Six months also happens to be the time elapsed between the death of Karen’s mum, author Lynne Wilding, in 2007, and her robust return in a dream visitation that was more like an alternative truth, or an untravelled path.

After battling ovarian cancer for three years, Lynne, 65, had looked frail at the end, but in Karen’s dream, ‘she just looked normal and really healthy’.

Karina

 

Lynne was leaning against the kitchen counter to chat as she’d often done in the evening after helping Karen with her two daughters while she and her husband worked. Karen recalls her mother said, ‘I don’t feel sick anymore. I’m really good.’ Then, keen to demonstrate her recovered health, she said, ‘Look what I can do,’ before walking through the wall and standing out in the backyard. She walked back into the kitchen through the wall and said to Karen, ‘How clever am I?’ Then she repeated,‘I’m not sick anymore, I feel really good.’
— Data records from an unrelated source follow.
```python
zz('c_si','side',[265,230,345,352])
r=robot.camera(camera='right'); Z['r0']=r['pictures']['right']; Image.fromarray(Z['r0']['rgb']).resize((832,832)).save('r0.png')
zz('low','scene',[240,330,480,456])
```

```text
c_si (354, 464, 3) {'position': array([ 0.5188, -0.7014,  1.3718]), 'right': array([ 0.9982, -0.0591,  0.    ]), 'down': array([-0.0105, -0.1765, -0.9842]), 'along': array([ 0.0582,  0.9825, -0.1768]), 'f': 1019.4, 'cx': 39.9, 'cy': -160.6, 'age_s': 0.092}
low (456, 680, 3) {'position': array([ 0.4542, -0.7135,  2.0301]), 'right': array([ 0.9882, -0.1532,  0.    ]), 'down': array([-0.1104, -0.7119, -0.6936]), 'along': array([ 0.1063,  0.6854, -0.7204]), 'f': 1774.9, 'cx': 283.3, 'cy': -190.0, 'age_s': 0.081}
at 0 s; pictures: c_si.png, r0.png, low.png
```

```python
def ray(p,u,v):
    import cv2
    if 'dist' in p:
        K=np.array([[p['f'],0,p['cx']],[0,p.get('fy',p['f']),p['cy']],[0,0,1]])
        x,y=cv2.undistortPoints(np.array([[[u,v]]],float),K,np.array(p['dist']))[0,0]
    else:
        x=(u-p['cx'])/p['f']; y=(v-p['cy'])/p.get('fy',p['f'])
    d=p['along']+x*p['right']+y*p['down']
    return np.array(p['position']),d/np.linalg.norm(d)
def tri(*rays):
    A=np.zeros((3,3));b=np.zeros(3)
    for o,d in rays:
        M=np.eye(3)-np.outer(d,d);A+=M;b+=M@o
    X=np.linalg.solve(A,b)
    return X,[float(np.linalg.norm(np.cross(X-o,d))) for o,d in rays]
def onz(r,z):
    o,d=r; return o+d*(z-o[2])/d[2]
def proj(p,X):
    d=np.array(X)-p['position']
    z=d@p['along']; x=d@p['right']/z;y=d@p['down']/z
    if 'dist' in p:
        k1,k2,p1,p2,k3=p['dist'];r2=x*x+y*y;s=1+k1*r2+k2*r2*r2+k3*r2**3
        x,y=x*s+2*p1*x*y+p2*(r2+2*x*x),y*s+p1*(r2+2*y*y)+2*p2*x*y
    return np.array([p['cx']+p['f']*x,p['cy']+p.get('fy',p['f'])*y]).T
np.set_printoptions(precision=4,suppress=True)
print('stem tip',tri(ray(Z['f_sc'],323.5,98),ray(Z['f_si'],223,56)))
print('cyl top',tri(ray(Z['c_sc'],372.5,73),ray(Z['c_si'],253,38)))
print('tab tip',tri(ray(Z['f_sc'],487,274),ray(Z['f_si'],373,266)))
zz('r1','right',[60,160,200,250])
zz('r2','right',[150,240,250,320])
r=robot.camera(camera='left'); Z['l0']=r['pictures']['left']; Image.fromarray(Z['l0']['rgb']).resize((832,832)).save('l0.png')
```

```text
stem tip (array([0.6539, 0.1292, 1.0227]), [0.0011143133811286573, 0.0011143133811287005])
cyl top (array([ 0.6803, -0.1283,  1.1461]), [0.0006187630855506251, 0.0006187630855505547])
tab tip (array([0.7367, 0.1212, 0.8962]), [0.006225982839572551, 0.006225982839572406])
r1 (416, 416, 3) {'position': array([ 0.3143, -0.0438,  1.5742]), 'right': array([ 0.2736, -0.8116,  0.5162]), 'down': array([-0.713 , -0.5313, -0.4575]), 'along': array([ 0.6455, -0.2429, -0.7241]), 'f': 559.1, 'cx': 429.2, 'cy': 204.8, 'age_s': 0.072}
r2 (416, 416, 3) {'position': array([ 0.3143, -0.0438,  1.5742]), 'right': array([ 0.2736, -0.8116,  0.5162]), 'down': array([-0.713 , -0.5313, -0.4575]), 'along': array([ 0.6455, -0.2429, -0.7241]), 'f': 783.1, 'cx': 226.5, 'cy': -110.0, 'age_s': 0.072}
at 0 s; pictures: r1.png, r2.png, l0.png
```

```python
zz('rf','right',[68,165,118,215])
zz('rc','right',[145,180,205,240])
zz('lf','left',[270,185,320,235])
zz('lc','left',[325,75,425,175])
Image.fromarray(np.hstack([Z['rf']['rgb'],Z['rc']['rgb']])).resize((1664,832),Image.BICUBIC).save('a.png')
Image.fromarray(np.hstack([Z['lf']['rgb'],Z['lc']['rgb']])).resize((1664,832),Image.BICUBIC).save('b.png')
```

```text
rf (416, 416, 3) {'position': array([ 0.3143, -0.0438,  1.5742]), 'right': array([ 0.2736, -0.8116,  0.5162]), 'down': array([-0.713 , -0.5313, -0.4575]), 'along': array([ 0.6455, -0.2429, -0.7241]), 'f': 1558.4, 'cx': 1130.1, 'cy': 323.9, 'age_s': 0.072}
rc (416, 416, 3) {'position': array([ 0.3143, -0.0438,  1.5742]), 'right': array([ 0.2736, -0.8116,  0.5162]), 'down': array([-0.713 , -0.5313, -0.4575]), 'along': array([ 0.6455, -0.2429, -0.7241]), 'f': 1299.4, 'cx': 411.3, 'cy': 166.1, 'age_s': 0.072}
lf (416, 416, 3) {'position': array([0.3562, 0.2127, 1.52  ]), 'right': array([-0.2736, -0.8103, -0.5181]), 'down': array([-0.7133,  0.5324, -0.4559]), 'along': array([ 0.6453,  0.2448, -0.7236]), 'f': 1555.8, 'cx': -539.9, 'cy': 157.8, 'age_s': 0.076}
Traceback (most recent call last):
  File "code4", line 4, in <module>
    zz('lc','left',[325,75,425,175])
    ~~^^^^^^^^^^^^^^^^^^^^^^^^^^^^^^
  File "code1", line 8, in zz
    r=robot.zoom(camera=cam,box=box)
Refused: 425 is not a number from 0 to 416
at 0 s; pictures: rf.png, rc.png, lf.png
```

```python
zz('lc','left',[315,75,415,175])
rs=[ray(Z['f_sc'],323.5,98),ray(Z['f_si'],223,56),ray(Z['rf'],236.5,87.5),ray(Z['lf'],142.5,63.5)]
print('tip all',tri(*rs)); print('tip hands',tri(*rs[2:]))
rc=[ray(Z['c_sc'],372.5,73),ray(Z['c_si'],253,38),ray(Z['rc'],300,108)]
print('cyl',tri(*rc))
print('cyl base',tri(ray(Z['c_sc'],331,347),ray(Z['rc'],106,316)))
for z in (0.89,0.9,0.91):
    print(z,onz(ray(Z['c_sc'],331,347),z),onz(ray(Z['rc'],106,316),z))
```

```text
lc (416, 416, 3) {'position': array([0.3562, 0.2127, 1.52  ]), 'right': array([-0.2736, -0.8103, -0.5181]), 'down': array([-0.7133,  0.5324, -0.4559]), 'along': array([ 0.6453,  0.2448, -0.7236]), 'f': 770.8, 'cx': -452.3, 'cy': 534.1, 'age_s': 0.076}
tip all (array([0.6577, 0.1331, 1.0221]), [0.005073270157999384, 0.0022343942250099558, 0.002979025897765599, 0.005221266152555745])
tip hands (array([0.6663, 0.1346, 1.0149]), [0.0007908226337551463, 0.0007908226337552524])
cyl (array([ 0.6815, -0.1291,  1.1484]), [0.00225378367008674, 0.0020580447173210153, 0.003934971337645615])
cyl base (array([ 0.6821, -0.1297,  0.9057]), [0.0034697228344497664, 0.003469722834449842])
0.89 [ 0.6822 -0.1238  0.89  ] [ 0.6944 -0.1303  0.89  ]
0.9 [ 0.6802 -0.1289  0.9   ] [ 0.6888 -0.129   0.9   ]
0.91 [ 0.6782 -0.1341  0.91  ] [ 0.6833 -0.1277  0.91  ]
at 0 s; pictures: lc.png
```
Karen woke up sobbing with happiness and relief and was drawn to go downstairs, where, inexplicably, a delicious aroma filled the rooms. ‘The house smelt like cookies!’ marvels Karen, whose Mum had never been a keen baker. ‘It didn’t make sense to me at the time but it was a really strong smell.’ Was Lynne speaking in the language of scents, letting her grieving daughter know that everything is sweet – that she’s home? One thing is certain: ‘I felt a lot lighter after that,’ says Karen. ‘I thought that was probably her way of telling me that she’s good, that she’s okay.’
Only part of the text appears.